Katz lived a mere ten-minute walk from the historical Taj Hotel on the upmarket Arlington Street, the venue for the fundraiser he had just ‘worked’ with seemingly effortless professionalism. In fact, he could have walked to his Copley Place apartment faster than he drove considering the traffic and the one way streets. But tonight he had decided to valet the Audi so people would see him arriving and leaving, giving them an eyeful of the prestigious vehicle which Katz saw as a fitting metaphor for his rise through the ranks of the Suffolk County DA's office – an office which, as of about two years ago, he was officially in charge.
Katz turned the key in the ignition and revved the engine just enough to catch the attention of the Mayor, who was waiting in the valet queue behind Katz with his homely-looking wife. The Mayor waved and Katz returned the gesture before applying that little extra pressure on the accelerator with his shiny Italian brogue, giving evidence of the car's impressive responsiveness – 0 to 60 in 5.2 seconds, or so the brochure had claimed.
He turned on the radio and flicked through the airwaves until he found one of those monotonous but useful 24-hour-a-day news stations. He was actually hoping to hear his own sound bites – victory comments he'd made on the steps of the Superior Court earlier this afternoon after a successful conviction in a high-profile rape case (comments he had since caught on the radio and TV several times), but all he got was a newsflash about the possible abduction of some baby from a house in Back Bay – just blocks from where he now sat in traffic, at the corner of Arlington and Newbury.
An abduction, he thought, the slightest of smiles now creeping across his freshly shaven face. There was nothing better than an abduction to titillate the press and enhance the reputation of the prosecutor involved, in the eyes of the media and the public.
Of course, he was somewhat miffed that the detectives who had obviously been called to the scene had not yet had the courtesy to fill him in on the particulars. In years past, when he was
Assistant
District Attorney, he would have been on to this like a spider on a fly. But now that he was top dog he could afford the luxury of that fraction of distance. He now had the power to hand pick the prosecutions he wanted for himself in any case – something he always did when an advantageous crime walked through his door.

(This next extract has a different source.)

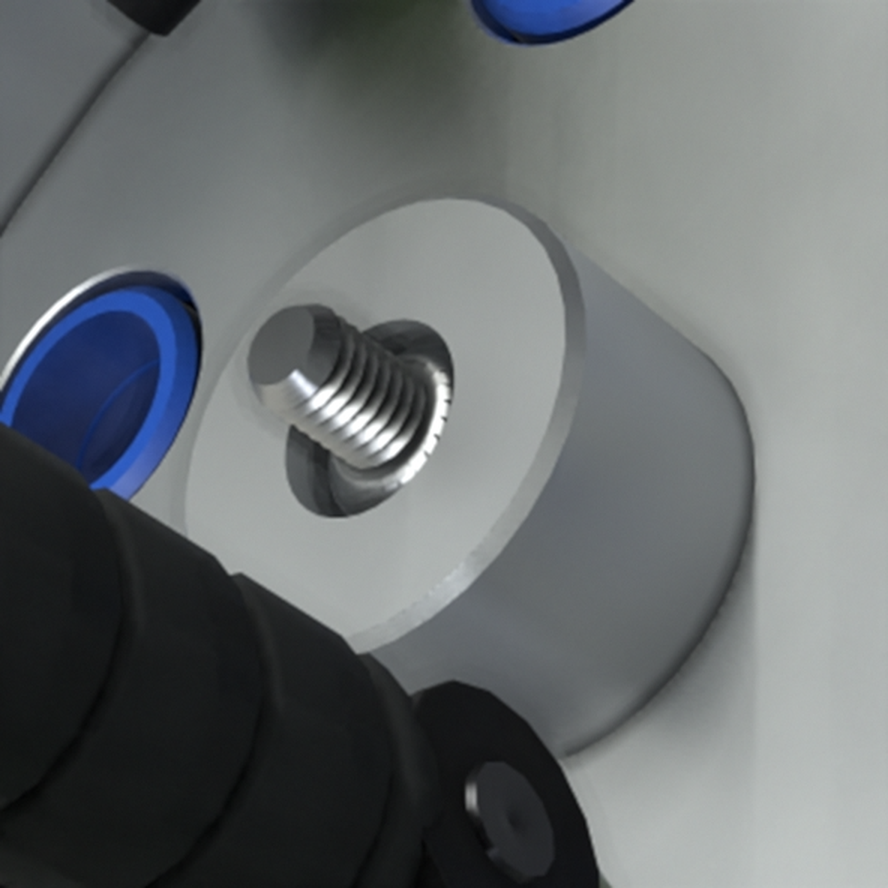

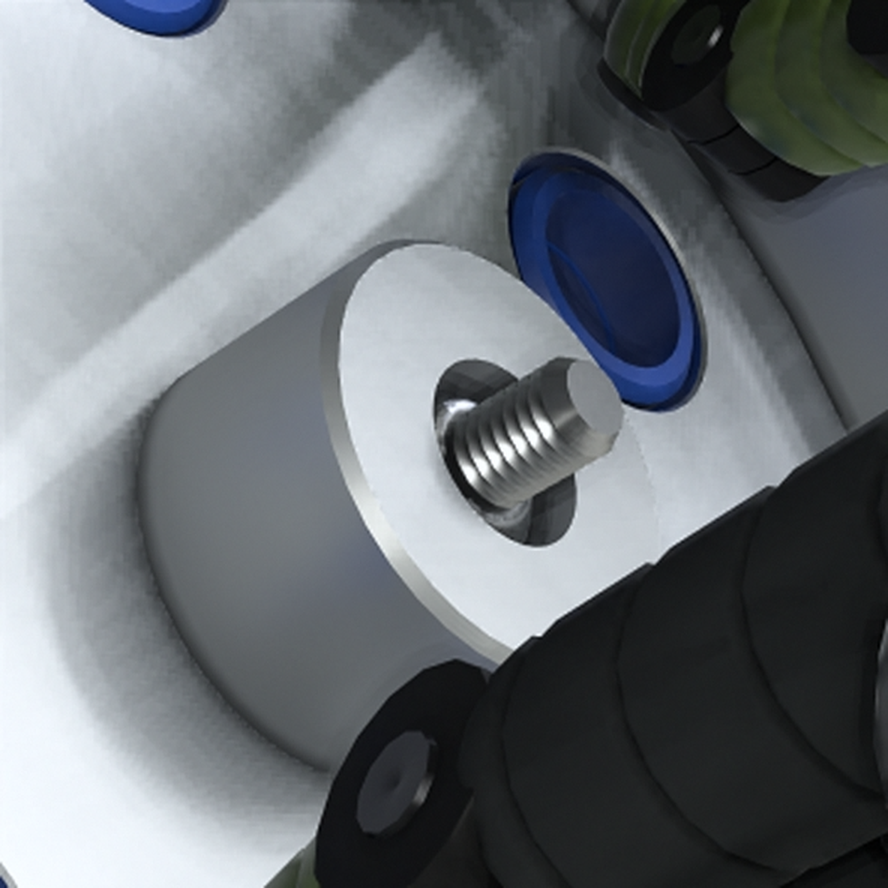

So he resisted the temptation to ‘chase the ambulance’ – to show up uninvited and attend the scene unannounced – partly because any reporters who had caught the call on the police wires could interpret his presence at this early stage as grandstanding, and Katz knew that the best grandstanders grandstood subtly, and partly because experience had taught him that abductions often turned out to be non-events in any case, given they were usually a matter of some disgruntled divorced parent having borrowed the kid for a night. No, Katz would wait until he had been officially informed of the details of the case which, if it ticked all the boxes for his own stringent criteria for personal involvement, he would commandeer and prosecute, taking advantage of a stroke of luck that would guarantee him vote building media coverage leading up to his re-election in the later part of the year.
I hope the kid is young – and cute: the next logical thought entered his consciousness as he buzzed open the heavy alloy gates which secured the upmarket apartment building both for himself and for his new Audi S5. If there was one thing DA Katz had learnt in his years as the county's most aggressive prosecutor, it was that appearances were everything, and kids equalled sympathy, and sympathy equalled victory, and victory equalled power in his current position and beyond.